A lo largo de la historia del futbol mexicano, nos hemos topado con la desfortuna de tener muy pocos jugadores colocados en las ligas de máximo roce internacional, me refiero a las Ligas Europeas. Pero, ¿por qué sucede esto? ¿Tan escasa es la buena materia prima en este país? La verdad, no es así.

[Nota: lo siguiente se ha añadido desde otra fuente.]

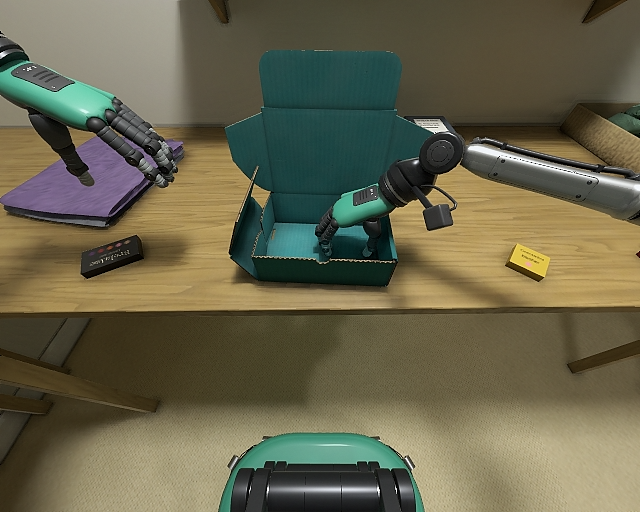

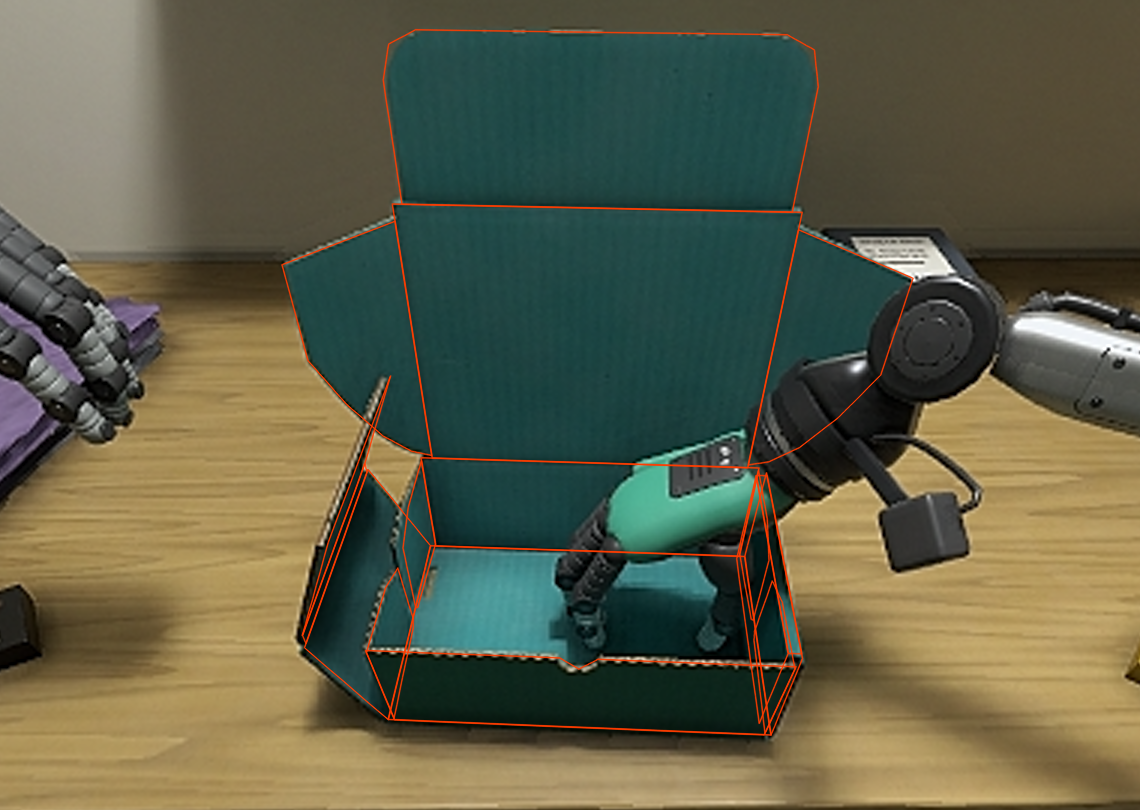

Lo que pasa es que estamos tan acostumbrados a tener un futbol de nombres, por lo que no nos extrañaría que quisiéramos una liga y una selección de nombres.
Con esto me refiero a equipos como Tigres, Chivas y América (Cruz Azul y Monterrey a veces se suman) quienes se empeñan a acabar con los llamados legionarios para complacer pésimas actuaciones y satisfacer a aficiones leales que buscan consuelo en jugadores que vienen con el título de salvadores, pero que quedan lejos de sentir realmente la camiseta.
Tenemos jugadores en Europa que pudieran vivir allá toda su vida con un sueldo decente y una forma de vida muy placentera (tomando en cuenta la cantidad de prestaciones y servicios que brindan los gobiernos europeos a sus residentes) pero que son tentados por el dinero y la ambición de volver a su tierra como héroes. Además, son pocos los jugadores que tienen el interés de “picar piedra” como el fallecido Antonio de Nigris.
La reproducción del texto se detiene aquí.